To both quantitatively and qualitatively evaluate the performance of the proposed method in the presence of noise we fed the pretrained model with point clouds distorted with Gaussian noise (\(\sigma = 1\)). Quantitative experimental result are summarized in Table 3, with the proposed method to exhibit the best performance for almost all metrics (NC, RE, SDM) across all simplification ratios, and even the best second for structure preservation (CD). Such findings reveal the anti-noising capabilities of latent space sampling that, compared to xyz-space sampling, is less affected by the outlier noisy points. For qualitative comparisons along with results on LiDAR scans we refer the reader to the Supplementary material.

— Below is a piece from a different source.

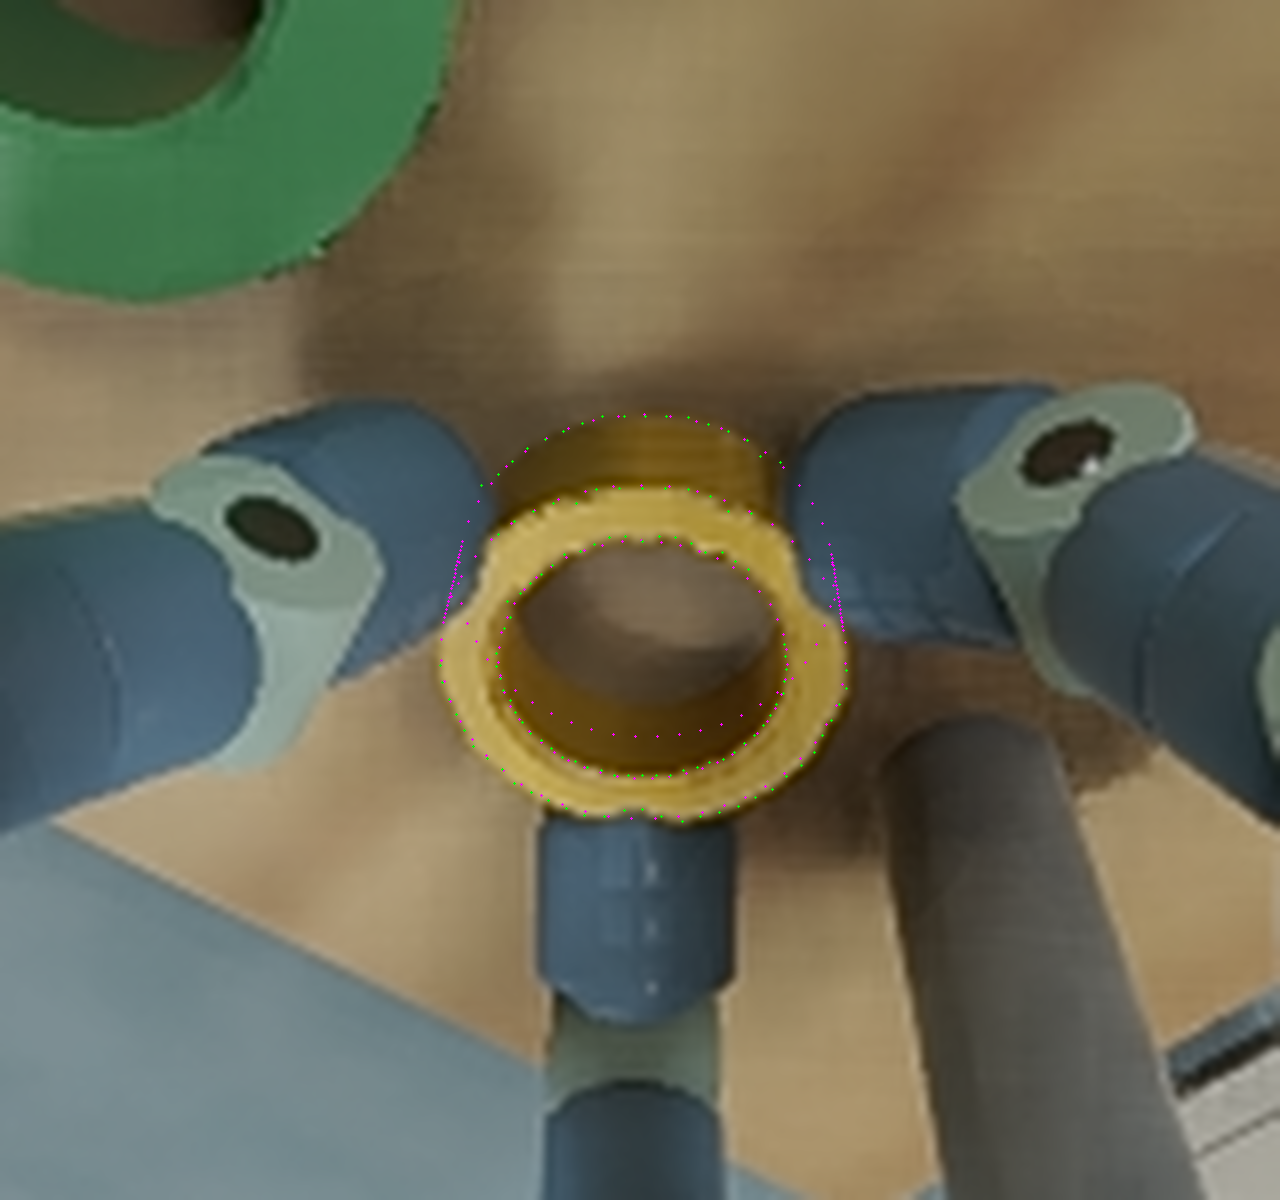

Table 3. Simplification performance tested on TOSCA dataset with addition of Gaussian noise. Best approaches are highlighted in bold and second best in .

6 Conclusion

Our work emphasises on the proposal of a learnable, neural-based simplification approach to overcome the inefficiencies of traditional greedy simplification methods. In this study we presented the first, to the best of our knowledge, learnable point cloud simplification method that aims at preserving salient features while at the same time retaining the global structural appearance of the input 3D object. Using three learnable modules we attain to simplify large-scale point clouds in real-time, addressing the literature limitations regarding computational complexity. As shown in an extensive series of both quantitative and qualitative experiments the proposed method not only outperforms its counterparts under most perceptual criteria but also exhibits zero-shot capabilities. Regarding future work, we plan to adapt the proposed method to mesh structures using a more sophisticated triangulation process. In particular, instead of using off-the-shelf triangulation algorithms on top of the point cloud simplification model, we aim to extend the proposed method to predict the triangulation of the simplified model utilizing the priors of the input mesh.